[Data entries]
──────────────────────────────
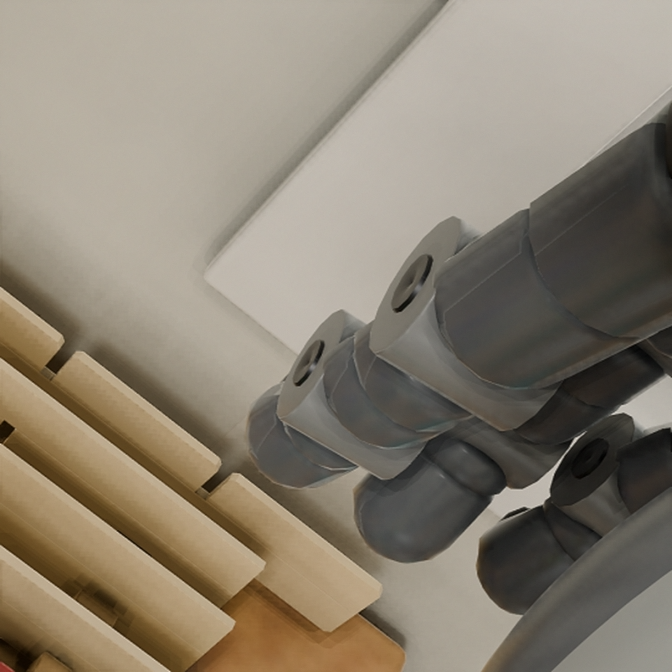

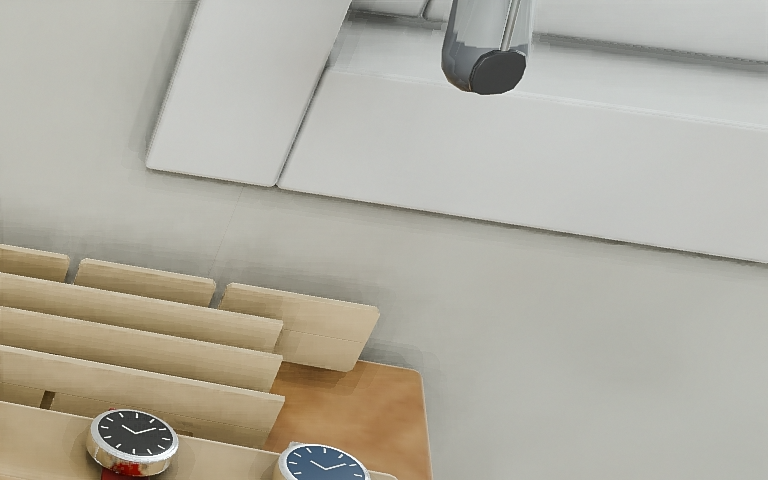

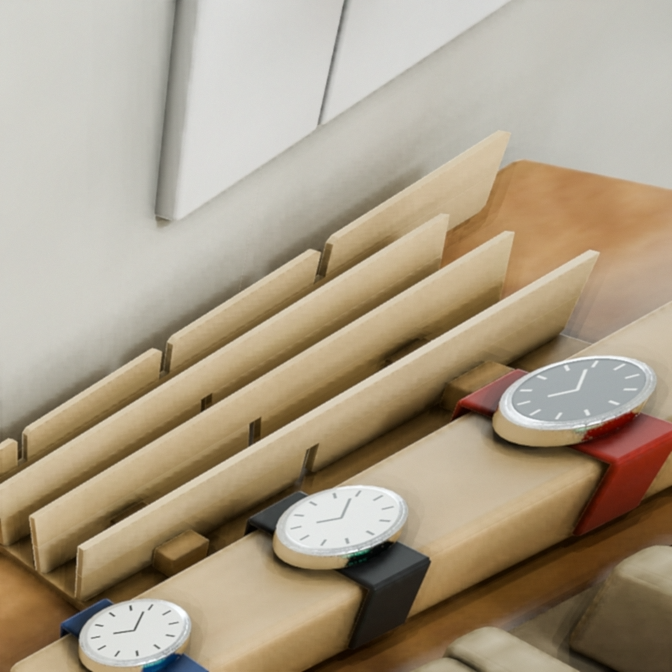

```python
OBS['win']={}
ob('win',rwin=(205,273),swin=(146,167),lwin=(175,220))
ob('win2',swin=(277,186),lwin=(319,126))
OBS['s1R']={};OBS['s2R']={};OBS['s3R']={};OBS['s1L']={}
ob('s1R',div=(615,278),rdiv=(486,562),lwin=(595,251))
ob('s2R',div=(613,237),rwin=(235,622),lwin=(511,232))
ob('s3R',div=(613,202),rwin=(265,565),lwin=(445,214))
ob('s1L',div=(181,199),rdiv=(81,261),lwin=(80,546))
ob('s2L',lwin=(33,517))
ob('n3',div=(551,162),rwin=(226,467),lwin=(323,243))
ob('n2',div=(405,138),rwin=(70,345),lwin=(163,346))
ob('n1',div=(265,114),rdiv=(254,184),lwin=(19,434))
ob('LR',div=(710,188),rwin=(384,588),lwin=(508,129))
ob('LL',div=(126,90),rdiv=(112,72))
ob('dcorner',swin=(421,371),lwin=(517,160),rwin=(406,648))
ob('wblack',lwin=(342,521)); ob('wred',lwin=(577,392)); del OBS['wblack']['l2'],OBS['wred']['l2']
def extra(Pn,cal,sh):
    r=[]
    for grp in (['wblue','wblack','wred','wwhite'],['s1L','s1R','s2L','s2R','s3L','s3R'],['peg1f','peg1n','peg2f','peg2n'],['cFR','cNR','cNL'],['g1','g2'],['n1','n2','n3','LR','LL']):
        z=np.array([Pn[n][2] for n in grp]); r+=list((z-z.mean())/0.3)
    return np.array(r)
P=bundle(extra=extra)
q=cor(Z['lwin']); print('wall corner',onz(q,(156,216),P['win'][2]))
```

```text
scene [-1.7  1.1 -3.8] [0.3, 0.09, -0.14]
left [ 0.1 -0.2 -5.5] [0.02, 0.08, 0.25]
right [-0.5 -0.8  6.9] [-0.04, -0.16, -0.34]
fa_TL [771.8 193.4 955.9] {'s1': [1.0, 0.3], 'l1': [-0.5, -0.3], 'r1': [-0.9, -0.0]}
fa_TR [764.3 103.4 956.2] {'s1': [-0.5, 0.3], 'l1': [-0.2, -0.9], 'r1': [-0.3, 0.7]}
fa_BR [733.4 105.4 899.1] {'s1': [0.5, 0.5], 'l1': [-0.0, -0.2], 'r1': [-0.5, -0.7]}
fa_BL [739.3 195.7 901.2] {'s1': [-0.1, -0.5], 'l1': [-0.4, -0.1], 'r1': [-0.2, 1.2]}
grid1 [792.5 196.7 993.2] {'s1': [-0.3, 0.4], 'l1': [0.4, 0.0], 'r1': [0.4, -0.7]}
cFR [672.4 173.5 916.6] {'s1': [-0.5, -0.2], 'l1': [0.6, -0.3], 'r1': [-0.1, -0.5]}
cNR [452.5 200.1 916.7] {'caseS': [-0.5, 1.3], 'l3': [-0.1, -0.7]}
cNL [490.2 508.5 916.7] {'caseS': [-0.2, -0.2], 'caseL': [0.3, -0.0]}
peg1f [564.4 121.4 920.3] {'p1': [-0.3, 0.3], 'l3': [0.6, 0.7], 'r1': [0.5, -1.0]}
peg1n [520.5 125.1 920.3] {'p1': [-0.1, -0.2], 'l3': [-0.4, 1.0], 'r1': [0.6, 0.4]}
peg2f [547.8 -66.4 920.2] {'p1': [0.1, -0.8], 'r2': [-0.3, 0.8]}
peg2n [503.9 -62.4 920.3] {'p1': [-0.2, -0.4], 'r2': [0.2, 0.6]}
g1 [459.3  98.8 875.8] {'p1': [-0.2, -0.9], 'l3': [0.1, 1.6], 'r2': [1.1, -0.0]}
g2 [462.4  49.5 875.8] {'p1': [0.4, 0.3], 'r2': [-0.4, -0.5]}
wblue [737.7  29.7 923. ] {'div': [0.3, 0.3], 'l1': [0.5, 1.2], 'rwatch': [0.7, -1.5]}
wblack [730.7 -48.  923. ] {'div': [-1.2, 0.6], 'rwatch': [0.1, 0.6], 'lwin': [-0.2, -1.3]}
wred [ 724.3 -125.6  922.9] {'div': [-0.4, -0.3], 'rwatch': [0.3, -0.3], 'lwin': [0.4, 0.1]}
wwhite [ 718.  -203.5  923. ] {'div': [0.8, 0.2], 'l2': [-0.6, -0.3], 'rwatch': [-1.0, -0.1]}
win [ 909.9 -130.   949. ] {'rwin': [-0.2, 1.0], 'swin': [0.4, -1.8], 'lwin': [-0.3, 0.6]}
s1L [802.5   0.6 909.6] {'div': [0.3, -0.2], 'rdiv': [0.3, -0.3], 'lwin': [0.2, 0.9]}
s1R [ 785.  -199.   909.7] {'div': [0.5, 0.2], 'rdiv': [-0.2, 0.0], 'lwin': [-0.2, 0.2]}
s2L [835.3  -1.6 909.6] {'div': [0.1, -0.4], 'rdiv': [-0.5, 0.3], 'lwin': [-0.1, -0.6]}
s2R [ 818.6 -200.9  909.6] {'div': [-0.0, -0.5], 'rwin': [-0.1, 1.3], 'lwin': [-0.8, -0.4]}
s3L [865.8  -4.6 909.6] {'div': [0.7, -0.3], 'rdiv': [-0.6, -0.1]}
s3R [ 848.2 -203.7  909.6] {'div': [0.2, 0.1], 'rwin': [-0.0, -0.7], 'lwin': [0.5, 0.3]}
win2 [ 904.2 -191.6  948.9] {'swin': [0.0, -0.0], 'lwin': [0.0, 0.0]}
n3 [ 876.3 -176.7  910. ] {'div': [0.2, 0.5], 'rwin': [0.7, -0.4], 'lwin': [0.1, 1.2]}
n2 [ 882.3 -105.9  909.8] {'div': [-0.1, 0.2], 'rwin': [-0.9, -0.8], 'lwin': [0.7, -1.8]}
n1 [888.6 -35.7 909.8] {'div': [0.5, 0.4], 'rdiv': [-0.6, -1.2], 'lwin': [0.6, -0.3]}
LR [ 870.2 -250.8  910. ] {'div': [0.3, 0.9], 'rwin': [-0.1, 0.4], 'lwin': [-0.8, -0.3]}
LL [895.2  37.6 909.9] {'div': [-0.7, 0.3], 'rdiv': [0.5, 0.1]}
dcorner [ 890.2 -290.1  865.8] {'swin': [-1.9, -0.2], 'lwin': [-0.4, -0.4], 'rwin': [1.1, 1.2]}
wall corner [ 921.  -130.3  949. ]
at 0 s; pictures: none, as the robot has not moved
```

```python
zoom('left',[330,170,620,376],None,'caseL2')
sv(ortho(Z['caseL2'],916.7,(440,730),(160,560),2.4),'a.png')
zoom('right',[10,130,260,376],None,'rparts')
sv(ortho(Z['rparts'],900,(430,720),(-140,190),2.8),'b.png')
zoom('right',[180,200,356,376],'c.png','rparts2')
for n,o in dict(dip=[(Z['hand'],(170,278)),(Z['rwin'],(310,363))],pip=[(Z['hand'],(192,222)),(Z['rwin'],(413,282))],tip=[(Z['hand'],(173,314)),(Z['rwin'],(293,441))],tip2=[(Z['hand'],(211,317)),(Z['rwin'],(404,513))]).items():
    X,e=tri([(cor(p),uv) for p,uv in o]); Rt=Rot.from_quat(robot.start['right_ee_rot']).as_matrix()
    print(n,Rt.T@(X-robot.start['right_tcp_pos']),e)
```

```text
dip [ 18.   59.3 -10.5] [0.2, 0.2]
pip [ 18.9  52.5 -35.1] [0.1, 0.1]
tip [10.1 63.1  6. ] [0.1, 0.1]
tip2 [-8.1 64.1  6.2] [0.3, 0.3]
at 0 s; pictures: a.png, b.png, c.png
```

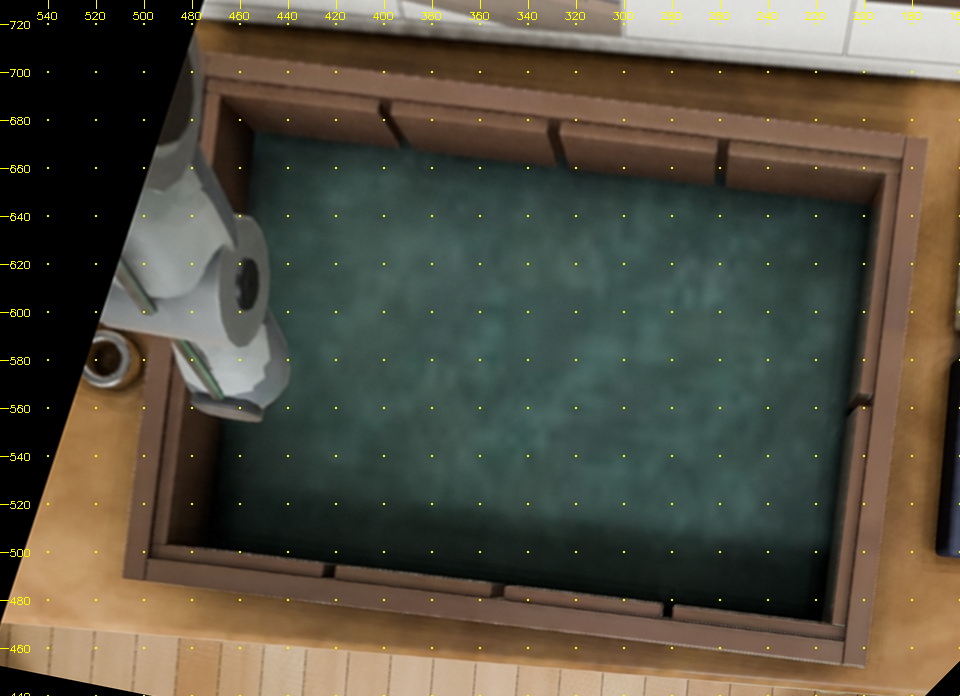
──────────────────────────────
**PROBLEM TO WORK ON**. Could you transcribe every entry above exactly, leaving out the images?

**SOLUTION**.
```python
OBS['win']={}
ob('win',rwin=(205,273),swin=(146,167),lwin=(175,220))
ob('win2',swin=(277,186),lwin=(319,126))
OBS['s1R']={};OBS['s2R']={};OBS['s3R']={};OBS['s1L']={}
ob('s1R',div=(615,278),rdiv=(486,562),lwin=(595,251))
ob('s2R',div=(613,237),rwin=(235,622),lwin=(511,232))
ob('s3R',div=(613,202),rwin=(265,565),lwin=(445,214))
ob('s1L',div=(181,199),rdiv=(81,261),lwin=(80,546))
ob('s2L',lwin=(33,517))
ob('n3',div=(551,162),rwin=(226,467),lwin=(323,243))
ob('n2',div=(405,138),rwin=(70,345),lwin=(163,346))
ob('n1',div=(265,114),rdiv=(254,184),lwin=(19,434))
ob('LR',div=(710,188),rwin=(384,588),lwin=(508,129))
ob('LL',div=(126,90),rdiv=(112,72))
ob('dcorner',swin=(421,371),lwin=(517,160),rwin=(406,648))
ob('wblack',lwin=(342,521)); ob('wred',lwin=(577,392)); del OBS['wblack']['l2'],OBS['wred']['l2']
def extra(Pn,cal,sh):
    r=[]
    for grp in (['wblue','wblack','wred','wwhite'],['s1L','s1R','s2L','s2R','s3L','s3R'],['peg1f','peg1n','peg2f','peg2n'],['cFR','cNR','cNL'],['g1','g2'],['n1','n2','n3','LR','LL']):
        z=np.array([Pn[n][2] for n in grp]); r+=list((z-z.mean())/0.3)
    return np.array(r)
P=bundle(extra=extra)
q=cor(Z['lwin']); print('wall corner',onz(q,(156,216),P['win'][2]))
```

```text
scene [-1.7  1.1 -3.8] [0.3, 0.09, -0.14]
left [ 0.1 -0.2 -5.5] [0.02, 0.08, 0.25]
right [-0.5 -0.8  6.9] [-0.04, -0.16, -0.34]
fa_TL [771.8 193.4 955.9] {'s1': [1.0, 0.3], 'l1': [-0.5, -0.3], 'r1': [-0.9, -0.0]}
fa_TR [764.3 103.4 956.2] {'s1': [-0.5, 0.3], 'l1': [-0.2, -0.9], 'r1': [-0.3, 0.7]}
fa_BR [733.4 105.4 899.1] {'s1': [0.5, 0.5], 'l1': [-0.0, -0.2], 'r1': [-0.5, -0.7]}
fa_BL [739.3 195.7 901.2] {'s1': [-0.1, -0.5], 'l1': [-0.4, -0.1], 'r1': [-0.2, 1.2]}
grid1 [792.5 196.7 993.2] {'s1': [-0.3, 0.4], 'l1': [0.4, 0.0], 'r1': [0.4, -0.7]}
cFR [672.4 173.5 916.6] {'s1': [-0.5, -0.2], 'l1': [0.6, -0.3], 'r1': [-0.1, -0.5]}
cNR [452.5 200.1 916.7] {'caseS': [-0.5, 1.3], 'l3': [-0.1, -0.7]}
cNL [490.2 508.5 916.7] {'caseS': [-0.2, -0.2], 'caseL': [0.3, -0.0]}
peg1f [564.4 121.4 920.3] {'p1': [-0.3, 0.3], 'l3': [0.6, 0.7], 'r1': [0.5, -1.0]}
peg1n [520.5 125.1 920.3] {'p1': [-0.1, -0.2], 'l3': [-0.4, 1.0], 'r1': [0.6, 0.4]}
peg2f [547.8 -66.4 920.2] {'p1': [0.1, -0.8], 'r2': [-0.3, 0.8]}
peg2n [503.9 -62.4 920.3] {'p1': [-0.2, -0.4], 'r2': [0.2, 0.6]}
g1 [459.3  98.8 875.8] {'p1': [-0.2, -0.9], 'l3': [0.1, 1.6], 'r2': [1.1, -0.0]}
g2 [462.4  49.5 875.8] {'p1': [0.4, 0.3], 'r2': [-0.4, -0.5]}
wblue [737.7  29.7 923. ] {'div': [0.3, 0.3], 'l1': [0.5, 1.2], 'rwatch': [0.7, -1.5]}
wblack [730.7 -48.  923. ] {'div': [-1.2, 0.6], 'rwatch': [0.1, 0.6], 'lwin': [-0.2, -1.3]}
wred [ 724.3 -125.6  922.9] {'div': [-0.4, -0.3], 'rwatch': [0.3, -0.3], 'lwin': [0.4, 0.1]}
wwhite [ 718.  -203.5  923. ] {'div': [0.8, 0.2], 'l2': [-0.6, -0.3], 'rwatch': [-1.0, -0.1]}
win [ 909.9 -130.   949. ] {'rwin': [-0.2, 1.0], 'swin': [0.4, -1.8], 'lwin': [-0.3, 0.6]}
s1L [802.5   0.6 909.6] {'div': [0.3, -0.2], 'rdiv': [0.3, -0.3], 'lwin': [0.2, 0.9]}
s1R [ 785.  -199.   909.7] {'div': [0.5, 0.2], 'rdiv': [-0.2, 0.0], 'lwin': [-0.2, 0.2]}
s2L [835.3  -1.6 909.6] {'div': [0.1, -0.4], 'rdiv': [-0.5, 0.3], 'lwin': [-0.1, -0.6]}
s2R [ 818.6 -200.9  909.6] {'div': [-0.0, -0.5], 'rwin': [-0.1, 1.3], 'lwin': [-0.8, -0.4]}
s3L [865.8  -4.6 909.6] {'div': [0.7, -0.3], 'rdiv': [-0.6, -0.1]}
s3R [ 848.2 -203.7  909.6] {'div': [0.2, 0.1], 'rwin': [-0.0, -0.7], 'lwin': [0.5, 0.3]}
win2 [ 904.2 -191.6  948.9] {'swin': [0.0, -0.0], 'lwin': [0.0, 0.0]}
n3 [ 876.3 -176.7  910. ] {'div': [0.2, 0.5], 'rwin': [0.7, -0.4], 'lwin': [0.1, 1.2]}
n2 [ 882.3 -105.9  909.8] {'div': [-0.1, 0.2], 'rwin': [-0.9, -0.8], 'lwin': [0.7, -1.8]}
n1 [888.6 -35.7 909.8] {'div': [0.5, 0.4], 'rdiv': [-0.6, -1.2], 'lwin': [0.6, -0.3]}
LR [ 870.2 -250.8  910. ] {'div': [0.3, 0.9], 'rwin': [-0.1, 0.4], 'lwin': [-0.8, -0.3]}
LL [895.2  37.6 909.9] {'div': [-0.7, 0.3], 'rdiv': [0.5, 0.1]}
dcorner [ 890.2 -290.1  865.8] {'swin': [-1.9, -0.2], 'lwin': [-0.4, -0.4], 'rwin': [1.1, 1.2]}
wall corner [ 921.  -130.3  949. ]
at 0 s; pictures: none, as the robot has not moved
```

```python
zoom('left',[330,170,620,376],None,'caseL2')
sv(ortho(Z['caseL2'],916.7,(440,730),(160,560),2.4),'a.png')
zoom('right',[10,130,260,376],None,'rparts')
sv(ortho(Z['rparts'],900,(430,720),(-140,190),2.8),'b.png')
zoom('right',[180,200,356,376],'c.png','rparts2')
for n,o in dict(dip=[(Z['hand'],(170,278)),(Z['rwin'],(310,363))],pip=[(Z['hand'],(192,222)),(Z['rwin'],(413,282))],tip=[(Z['hand'],(173,314)),(Z['rwin'],(293,441))],tip2=[(Z['hand'],(211,317)),(Z['rwin'],(404,513))]).items():
    X,e=tri([(cor(p),uv) for p,uv in o]); Rt=Rot.from_quat(robot.start['right_ee_rot']).as_matrix()
    print(n,Rt.T@(X-robot.start['right_tcp_pos']),e)
```

```text
dip [ 18.   59.3 -10.5] [0.2, 0.2]
pip [ 18.9  52.5 -35.1] [0.1, 0.1]
tip [10.1 63.1  6. ] [0.1, 0.1]
tip2 [-8.1 64.1  6.2] [0.3, 0.3]
at 0 s; pictures: a.png, b.png, c.png
```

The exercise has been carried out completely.